Last night was date night, and, despite the very rainy evening, it was spectacular. Dinner at Burger Republic followed by a Sam's Place concert at the Ryman.

If I said cool things like live music is my jam, then I would say that. Live music is my favorite thing in the entire world. Whether it's a concert that you sing at the top of your lungs, clap, dance to the music and fully participate or whether it's a more casual quiet environment like last night at the Ryman. Whether it's music so loud you can feel the beat of the drums mimicking the beat of your own heart or whether the sound of the notes wash over you - my favorite thing ever. We're planning to go back just as soon as possible.

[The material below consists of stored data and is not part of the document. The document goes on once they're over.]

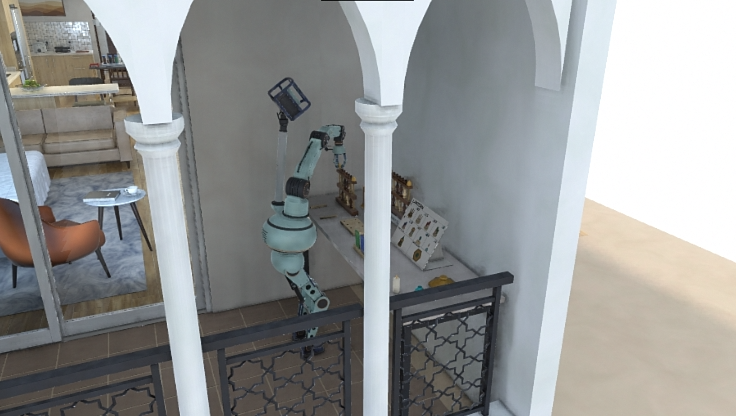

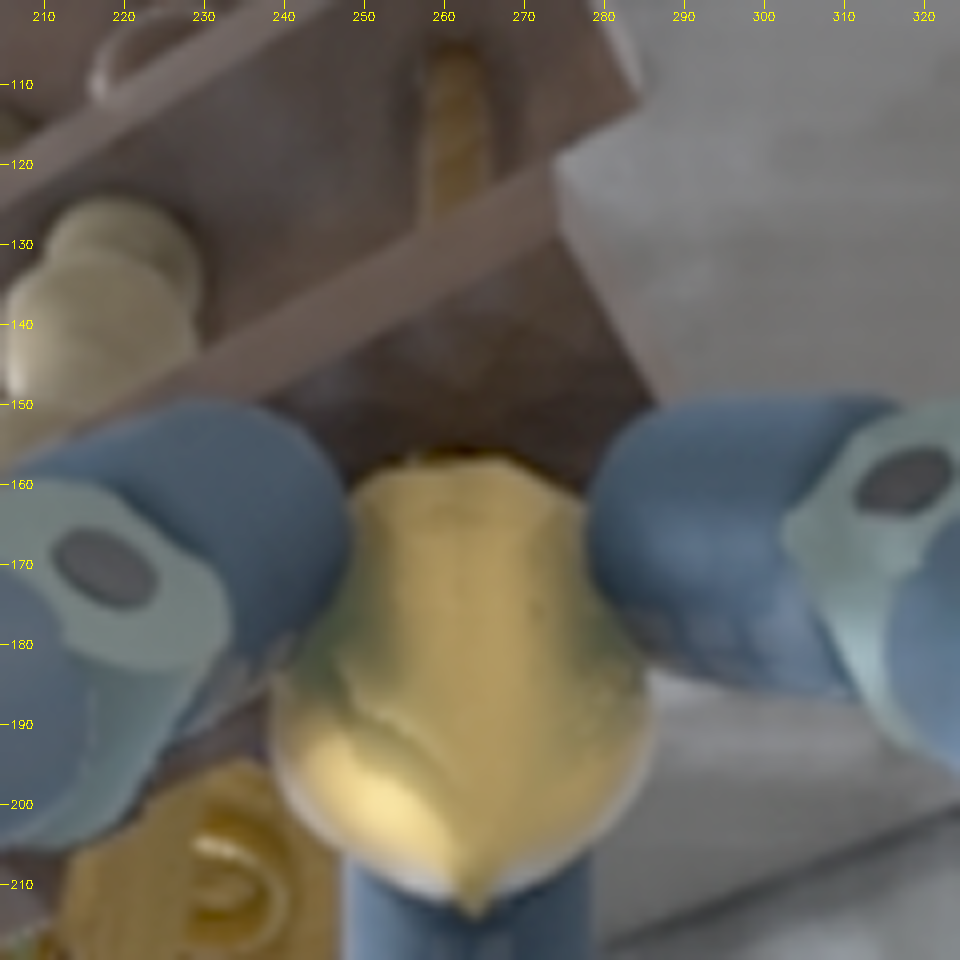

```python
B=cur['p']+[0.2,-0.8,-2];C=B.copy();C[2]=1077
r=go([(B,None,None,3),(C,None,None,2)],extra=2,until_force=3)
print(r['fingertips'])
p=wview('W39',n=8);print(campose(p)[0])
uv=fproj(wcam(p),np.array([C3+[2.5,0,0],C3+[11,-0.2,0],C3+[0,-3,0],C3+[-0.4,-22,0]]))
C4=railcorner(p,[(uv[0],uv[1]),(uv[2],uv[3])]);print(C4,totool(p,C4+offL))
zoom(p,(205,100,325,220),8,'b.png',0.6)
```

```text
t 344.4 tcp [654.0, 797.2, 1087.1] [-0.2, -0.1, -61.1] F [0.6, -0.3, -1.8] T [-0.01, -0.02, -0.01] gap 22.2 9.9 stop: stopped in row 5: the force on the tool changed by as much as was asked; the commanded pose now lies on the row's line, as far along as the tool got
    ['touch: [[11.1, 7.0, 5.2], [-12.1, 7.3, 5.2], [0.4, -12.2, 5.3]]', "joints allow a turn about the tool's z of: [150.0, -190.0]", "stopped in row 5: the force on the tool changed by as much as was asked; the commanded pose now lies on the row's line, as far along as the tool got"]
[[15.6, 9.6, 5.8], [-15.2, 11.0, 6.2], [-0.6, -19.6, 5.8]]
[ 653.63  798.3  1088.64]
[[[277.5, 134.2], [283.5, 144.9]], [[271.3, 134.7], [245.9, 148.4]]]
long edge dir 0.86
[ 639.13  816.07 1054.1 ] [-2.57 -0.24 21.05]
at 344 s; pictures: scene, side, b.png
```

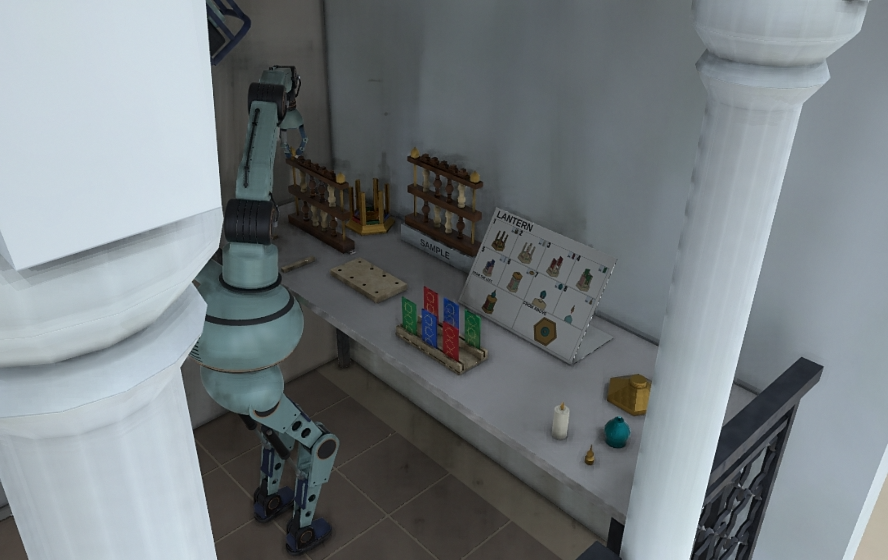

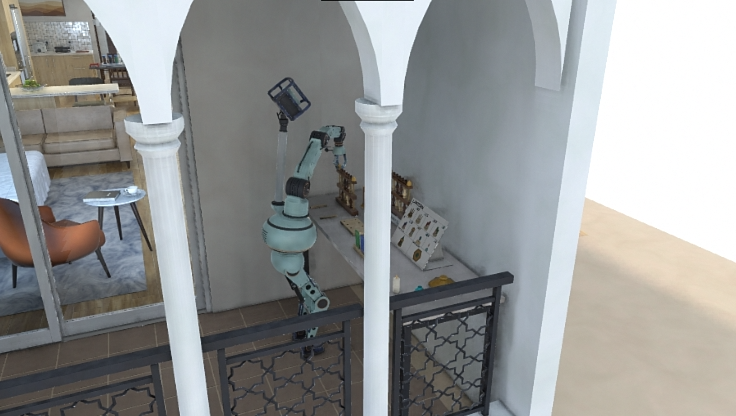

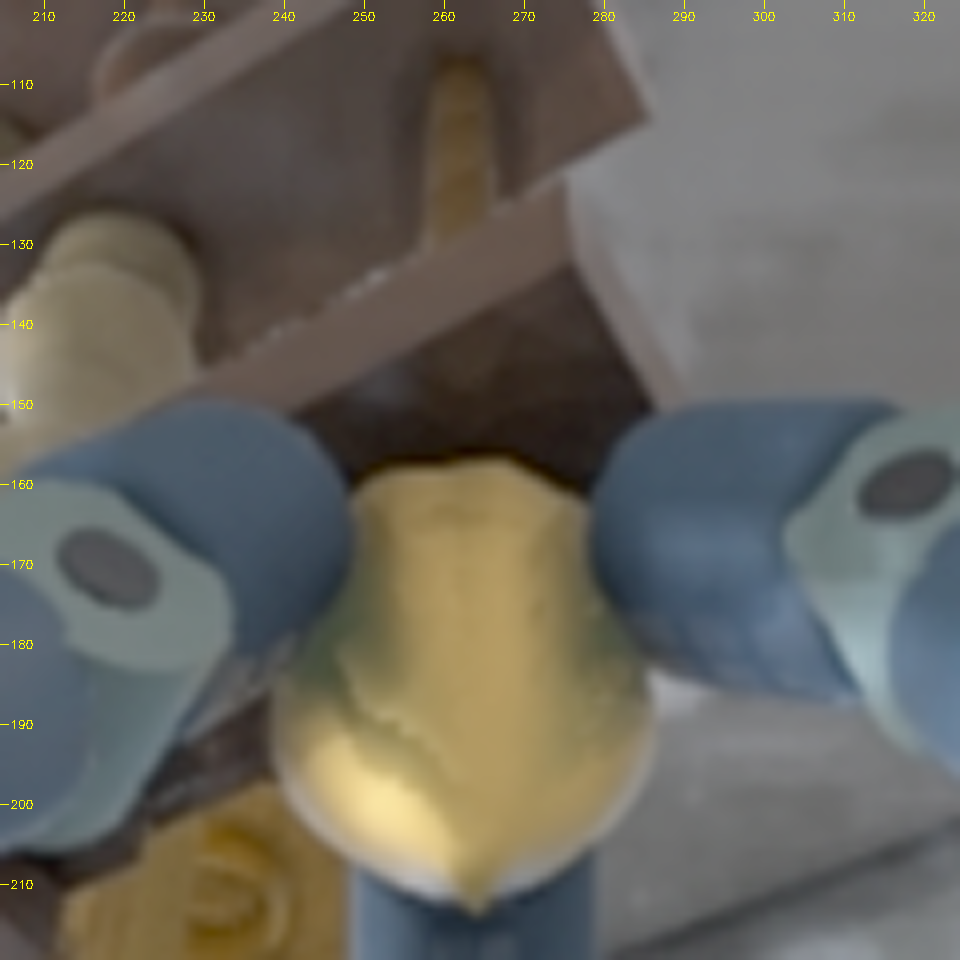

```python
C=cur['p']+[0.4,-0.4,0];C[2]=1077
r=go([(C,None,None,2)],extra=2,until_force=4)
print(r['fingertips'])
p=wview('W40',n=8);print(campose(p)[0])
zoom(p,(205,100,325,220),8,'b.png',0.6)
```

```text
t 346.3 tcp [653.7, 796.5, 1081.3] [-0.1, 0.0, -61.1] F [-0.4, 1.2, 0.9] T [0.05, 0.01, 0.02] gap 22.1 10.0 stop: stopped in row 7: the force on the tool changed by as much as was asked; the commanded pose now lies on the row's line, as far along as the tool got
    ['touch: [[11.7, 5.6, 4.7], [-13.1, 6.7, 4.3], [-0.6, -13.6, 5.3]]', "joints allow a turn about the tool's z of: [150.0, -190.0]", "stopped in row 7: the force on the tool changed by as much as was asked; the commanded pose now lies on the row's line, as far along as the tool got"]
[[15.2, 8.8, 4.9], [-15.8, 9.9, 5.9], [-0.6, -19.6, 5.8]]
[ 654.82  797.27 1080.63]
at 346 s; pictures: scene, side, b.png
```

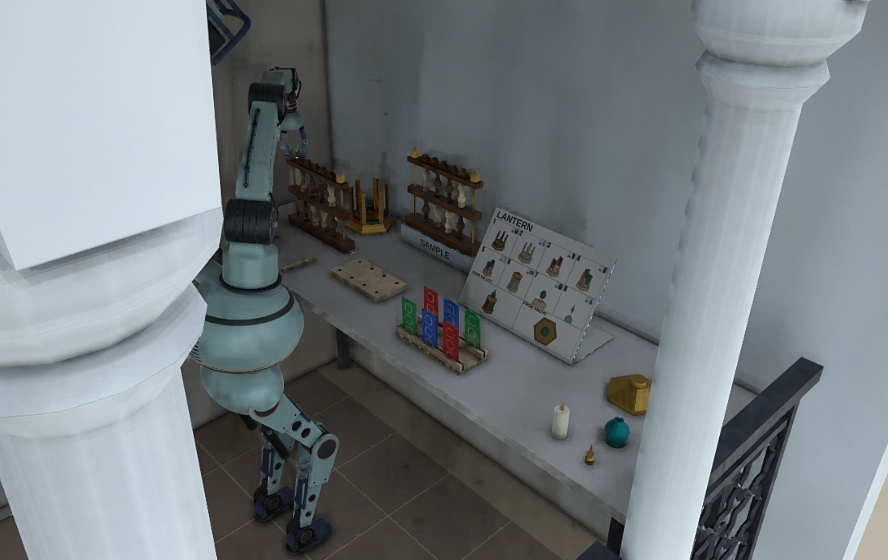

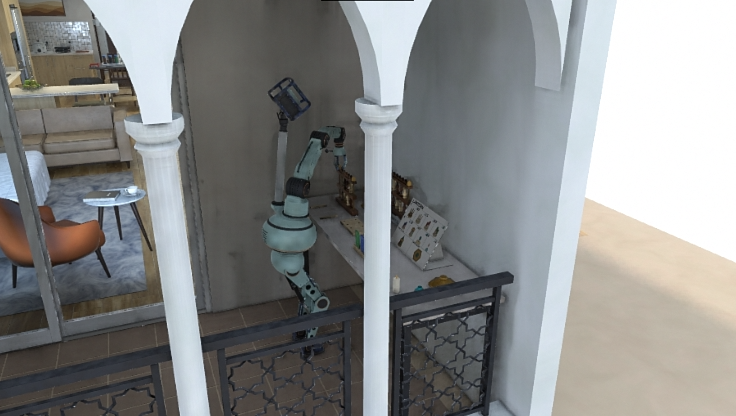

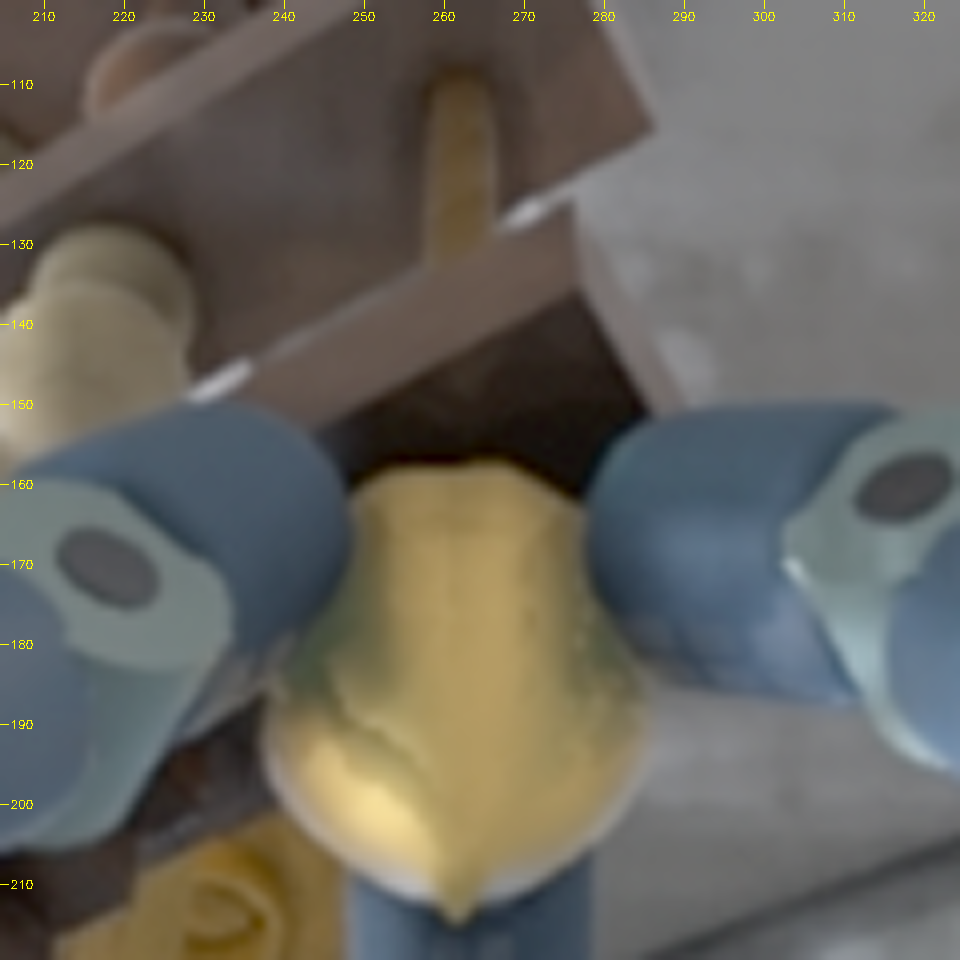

NeedtoBreathe is my absolute favorite band (they have been at the top of my concert wish list for 2 years now), and they were on stage for just a few songs, but it was pretty spectacular. The guitar mic went out at the beginning of their Rivers of Wasteland song, and they both just unplugged both guitars, pulled the third guy from the piano, stepped to the front of the stage and sang. Because of the Ryman's small atmosphere, we could still hear perfectly. I will forever remember the sound of the crowd whispering quietly along and our feet tapping out the rhythm on the wooden floors. It was pretty magical. The sound of "oh if God is on our side, who can be against us" sang in a chorus of several thousand people was awesome.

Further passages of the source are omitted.